Here are some corresponding “Promoting Best Law Enforcement Practices” tips:

“Don’t ask a lot of questions at first since they may interrupt the flow of the victim’s narrative.” (Id. at 85).

. . .

“Understand because of the trauma, victims’ brains are better at remembering sensory information over details. Ask victims about what they remember hearing, tasting, touching, seeing, and smelling over “who, what, and where” questions to prompt memory recall.”(Id.)

. . .

“Understand that the freeze response does not mean consent, but instead is the body’s automatic neurological response to trauma, threat and fear.” (Id. at 86).

. . .

“Explain to victims that tonic immobility is a normal reaction to fear and trauma, in order to counter self-blaming and guilt that they ‘did not fight back’.” (Id.).

. . .

The Blueprint is an example of proposed training materials for campus assault investigators issued from a highly respected institution, presenting disputed scientific concepts as reliable, proven and the latest in accepted scientific research. Going further, The Blueprint encourages investigators to disregard traditional and proven investigative methods in favor of new methods fashioned around an uncritical adherence to these questioned “scientific” conclusions, or, as The Blueprint boldly explains:

“…the Blueprint replaces tradition with science.” (Id. at page 7).

. . .

Along with the lack of reliability of the conclusions and the failure to honestly address the fact that the “science” presented is not settled, the worst thing about these types of training materials is that they are closely held by the schools and not shared with the accused student or their advisors.

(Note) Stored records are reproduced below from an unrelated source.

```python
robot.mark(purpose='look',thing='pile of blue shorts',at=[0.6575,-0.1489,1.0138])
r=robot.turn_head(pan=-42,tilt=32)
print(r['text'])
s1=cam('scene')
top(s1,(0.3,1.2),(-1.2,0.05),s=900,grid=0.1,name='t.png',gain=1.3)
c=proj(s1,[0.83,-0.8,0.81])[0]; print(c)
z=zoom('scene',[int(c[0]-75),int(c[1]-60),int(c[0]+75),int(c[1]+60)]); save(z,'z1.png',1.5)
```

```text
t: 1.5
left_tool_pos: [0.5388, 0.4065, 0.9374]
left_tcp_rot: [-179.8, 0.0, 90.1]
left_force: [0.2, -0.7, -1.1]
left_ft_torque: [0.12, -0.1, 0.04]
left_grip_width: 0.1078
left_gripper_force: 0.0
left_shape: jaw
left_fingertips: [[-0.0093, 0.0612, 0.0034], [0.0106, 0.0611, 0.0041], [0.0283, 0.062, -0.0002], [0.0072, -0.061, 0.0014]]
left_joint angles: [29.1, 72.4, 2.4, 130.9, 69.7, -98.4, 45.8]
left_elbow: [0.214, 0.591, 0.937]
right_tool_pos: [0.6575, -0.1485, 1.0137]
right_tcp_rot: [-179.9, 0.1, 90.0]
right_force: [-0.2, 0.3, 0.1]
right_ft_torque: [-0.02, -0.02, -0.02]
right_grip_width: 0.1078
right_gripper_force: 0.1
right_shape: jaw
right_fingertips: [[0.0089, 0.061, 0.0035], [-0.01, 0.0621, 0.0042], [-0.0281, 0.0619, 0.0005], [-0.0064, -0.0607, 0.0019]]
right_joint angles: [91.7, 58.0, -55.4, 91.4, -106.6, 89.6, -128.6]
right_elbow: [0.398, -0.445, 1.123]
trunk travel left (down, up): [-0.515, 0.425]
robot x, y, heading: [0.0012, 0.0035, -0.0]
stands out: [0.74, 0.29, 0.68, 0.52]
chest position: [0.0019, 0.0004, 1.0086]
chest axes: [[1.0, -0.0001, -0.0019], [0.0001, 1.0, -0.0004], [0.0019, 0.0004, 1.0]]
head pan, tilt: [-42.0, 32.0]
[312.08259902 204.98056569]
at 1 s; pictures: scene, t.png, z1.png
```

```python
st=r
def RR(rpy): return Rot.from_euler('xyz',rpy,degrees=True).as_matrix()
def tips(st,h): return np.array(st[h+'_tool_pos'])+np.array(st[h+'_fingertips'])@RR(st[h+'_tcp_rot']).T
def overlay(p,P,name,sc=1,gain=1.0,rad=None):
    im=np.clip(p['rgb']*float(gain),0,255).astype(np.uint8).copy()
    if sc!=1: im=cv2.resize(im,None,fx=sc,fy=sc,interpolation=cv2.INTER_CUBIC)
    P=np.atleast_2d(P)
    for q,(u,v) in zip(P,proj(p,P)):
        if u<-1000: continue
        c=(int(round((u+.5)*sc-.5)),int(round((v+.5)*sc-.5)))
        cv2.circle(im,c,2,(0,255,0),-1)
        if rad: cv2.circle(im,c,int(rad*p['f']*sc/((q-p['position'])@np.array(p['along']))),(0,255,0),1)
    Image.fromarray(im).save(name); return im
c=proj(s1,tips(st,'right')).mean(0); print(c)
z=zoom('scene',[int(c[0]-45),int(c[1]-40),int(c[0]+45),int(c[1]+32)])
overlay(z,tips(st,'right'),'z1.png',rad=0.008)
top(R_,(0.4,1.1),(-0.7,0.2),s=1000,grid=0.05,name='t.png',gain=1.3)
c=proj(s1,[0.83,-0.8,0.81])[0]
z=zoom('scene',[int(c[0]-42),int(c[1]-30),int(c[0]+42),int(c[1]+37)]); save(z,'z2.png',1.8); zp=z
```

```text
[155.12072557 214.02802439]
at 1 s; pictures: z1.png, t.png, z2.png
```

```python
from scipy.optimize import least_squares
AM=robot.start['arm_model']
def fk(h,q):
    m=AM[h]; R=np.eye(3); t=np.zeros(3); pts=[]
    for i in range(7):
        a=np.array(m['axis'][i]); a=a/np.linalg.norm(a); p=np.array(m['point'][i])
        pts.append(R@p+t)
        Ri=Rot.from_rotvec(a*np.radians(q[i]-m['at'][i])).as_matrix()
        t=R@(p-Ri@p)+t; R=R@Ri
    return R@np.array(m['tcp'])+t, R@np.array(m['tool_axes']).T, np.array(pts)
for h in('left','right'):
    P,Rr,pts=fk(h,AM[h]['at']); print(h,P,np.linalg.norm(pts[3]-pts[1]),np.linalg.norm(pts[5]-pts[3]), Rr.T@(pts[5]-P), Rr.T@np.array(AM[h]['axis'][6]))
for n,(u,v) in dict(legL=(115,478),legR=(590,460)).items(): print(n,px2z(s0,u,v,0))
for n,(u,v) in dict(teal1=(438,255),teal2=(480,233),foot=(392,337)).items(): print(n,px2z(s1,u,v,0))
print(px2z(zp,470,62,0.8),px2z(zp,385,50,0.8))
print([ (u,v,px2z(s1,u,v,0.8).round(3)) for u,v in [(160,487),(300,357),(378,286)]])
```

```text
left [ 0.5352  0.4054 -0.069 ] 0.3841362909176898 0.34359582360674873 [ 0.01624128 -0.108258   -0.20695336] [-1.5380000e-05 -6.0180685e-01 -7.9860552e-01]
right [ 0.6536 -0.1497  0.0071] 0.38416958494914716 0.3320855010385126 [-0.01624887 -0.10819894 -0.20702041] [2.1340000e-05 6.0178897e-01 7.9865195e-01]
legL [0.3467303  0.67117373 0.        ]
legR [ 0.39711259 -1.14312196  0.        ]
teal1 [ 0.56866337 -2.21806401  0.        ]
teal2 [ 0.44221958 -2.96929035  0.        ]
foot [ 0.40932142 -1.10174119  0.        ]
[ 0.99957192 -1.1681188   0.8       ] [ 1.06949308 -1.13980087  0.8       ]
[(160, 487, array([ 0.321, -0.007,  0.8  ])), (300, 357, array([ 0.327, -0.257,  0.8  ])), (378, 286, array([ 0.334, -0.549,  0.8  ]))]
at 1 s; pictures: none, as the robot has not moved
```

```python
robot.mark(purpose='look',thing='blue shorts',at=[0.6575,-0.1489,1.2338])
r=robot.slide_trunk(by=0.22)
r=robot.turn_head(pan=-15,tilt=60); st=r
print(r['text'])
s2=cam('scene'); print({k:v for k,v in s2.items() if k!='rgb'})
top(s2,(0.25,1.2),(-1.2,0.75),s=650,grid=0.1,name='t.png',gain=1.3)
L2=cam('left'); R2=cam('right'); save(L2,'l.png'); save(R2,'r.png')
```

In addition, in the hands of victim advocates and counselors, well intentioned as they may be, alleged victims of sexual abuse can be unintentionally coached into reporting such phenomena as Tonic Immobility. These reported “symptoms” will then often be treated by “trained” Title IX investigators and adjudicators as evidence of sexual assault. Meanwhile, the accused student stands in the dark.

A student accused of sexual assault should be aware of these concepts. Training materials should be demanded (though they are unlikely to be produced), a defense challenging these unproven concepts should be attempted, even if it is ultimately rejected. In the end, perhaps a future court of law will find the training materials utilized and often concealed by the institution a worthy subject of serious scrutiny.